The first formula does not depend on the laser intensity, while the second one does. This makes me wonder if they are really expressing the same quantity or not. I.e., perhaps the first expression refers to spontaneous emission, while the second one is referring to stimulated emission?
  • #3
You are right.

You are right. That is very strange.

Yet both sources state that the corresponding formulae give W for stimulated emission! I will check again wether that textbook uses any anusual definition of W that is not a probability per unit time.

The second formula is prooven in the pdf that I attached, but for the first one my textbook ( Haken, Wolf Atom- und Quantenphysik doesn't give any hint for it's proof. It might also be wrong :-(

Thanks for the comment. I have been having trouble with that equation for several days.
  • #4
Definition of W

I suspect that the definitions of W utilized defer in the following sense:

My textbook gets rate equations of the form:

[tex]\frac{dn}{dt} = W(N_2 -N_1)n + ...[/tex]

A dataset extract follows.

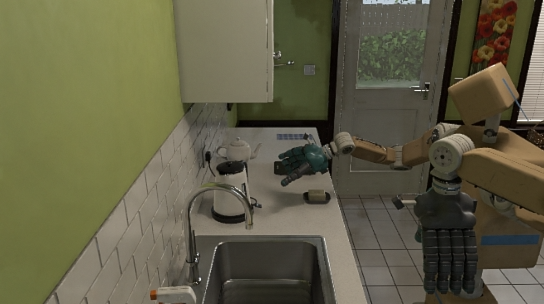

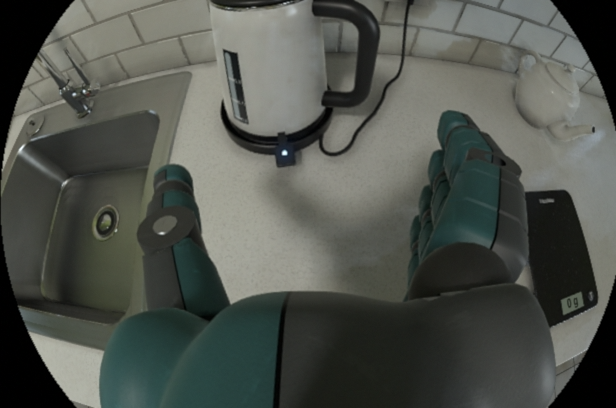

for the number of (axial) photons in the material. This number n should now be some scaled intensity. I assume that in the Intensity picture this corresponds too:

[tex]\frac{dI}{dt} = W(N_2 -N_1)I + ...[/tex]

wheras the W from the second formula would yield:

[tex]\frac{dI}{dt} = W(N_2 -N_1) + ...[/tex]

In other words I suspect, that the first expression uses a W that does not contain I per definition, wheras the second one does. In a photon picture, where I coresponds to n, it is clear that both Ws have the same units. In the wave picture I find this still a bit confusing.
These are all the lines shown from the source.